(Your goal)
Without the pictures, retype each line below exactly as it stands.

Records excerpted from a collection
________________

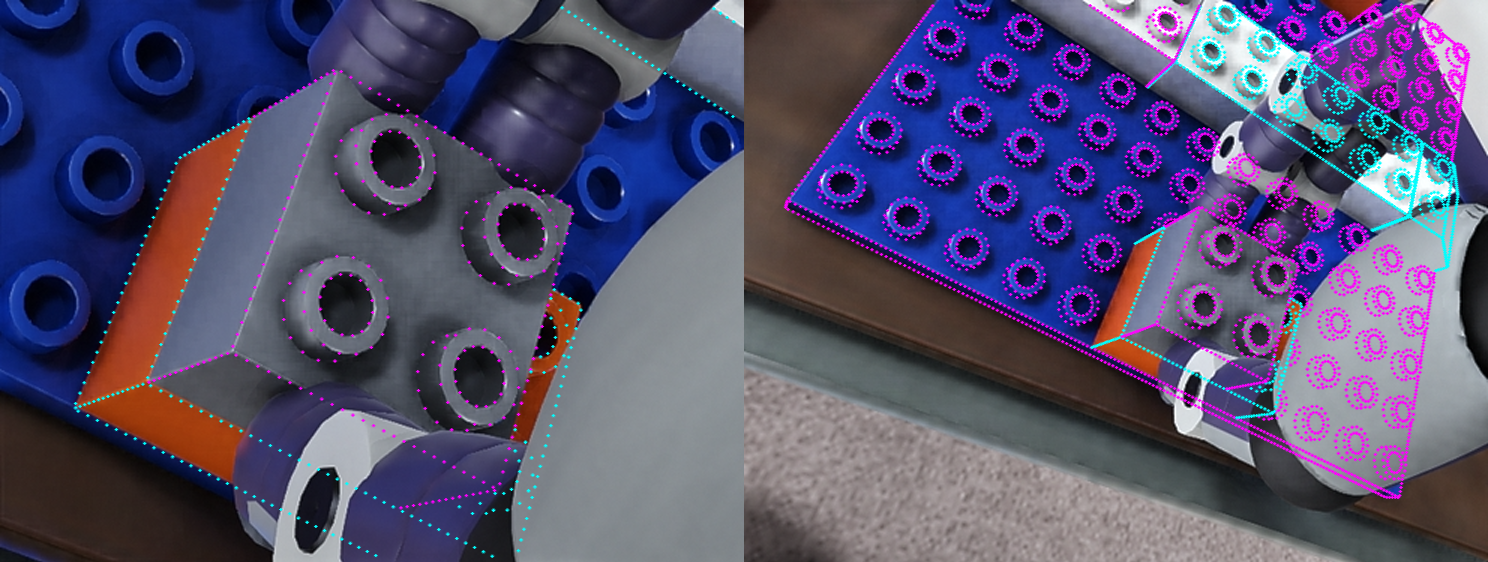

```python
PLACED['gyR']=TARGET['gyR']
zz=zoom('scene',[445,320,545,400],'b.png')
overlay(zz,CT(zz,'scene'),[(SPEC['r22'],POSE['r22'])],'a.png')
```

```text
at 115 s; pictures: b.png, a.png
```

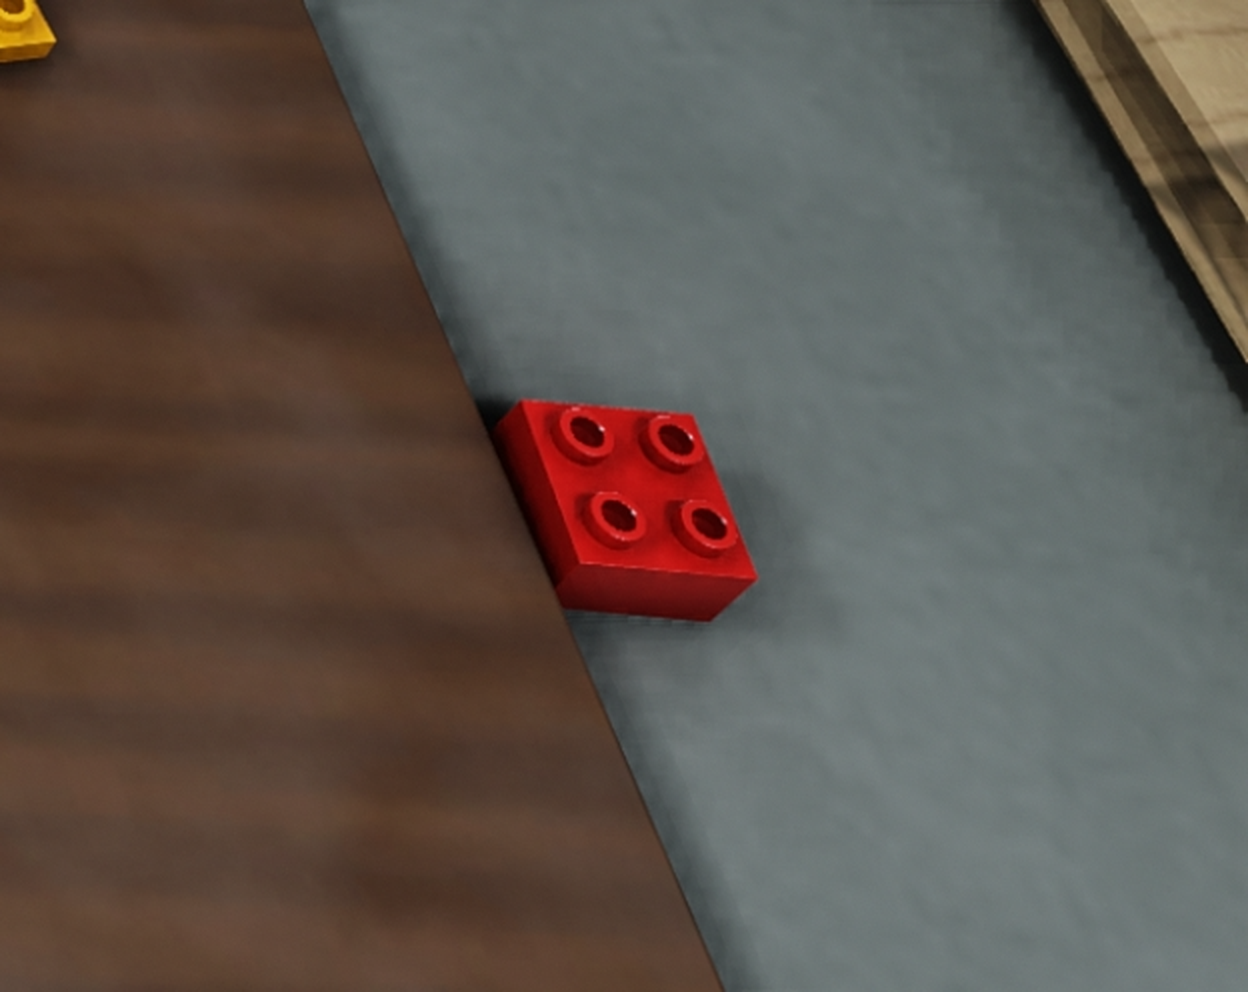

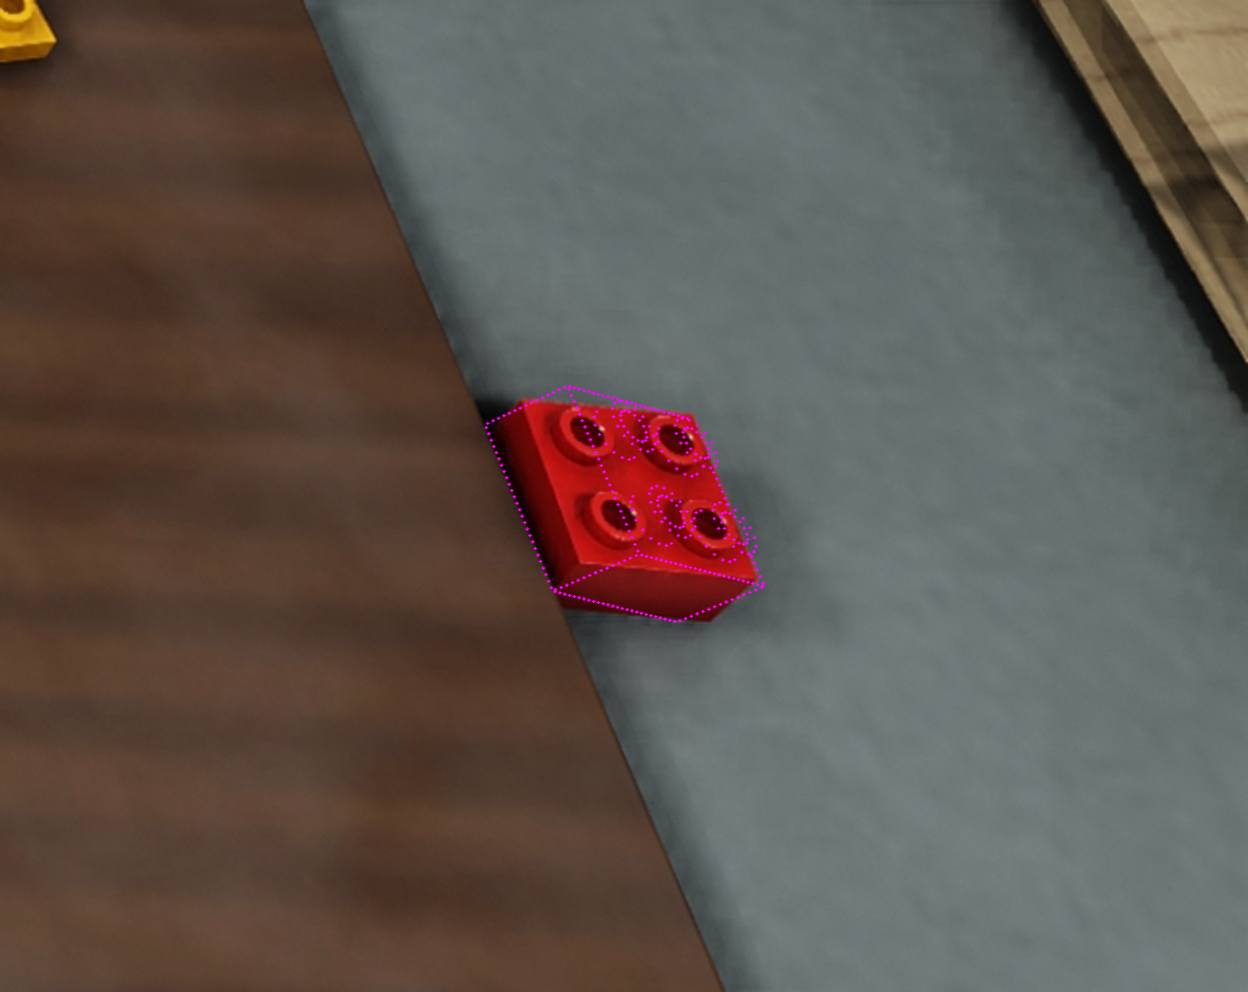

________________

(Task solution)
```python
PLACED['gyR']=TARGET['gyR']
zz=zoom('scene',[445,320,545,400],'b.png')
overlay(zz,CT(zz,'scene'),[(SPEC['r22'],POSE['r22'])],'a.png')
```

```text
at 115 s; pictures: b.png, a.png
```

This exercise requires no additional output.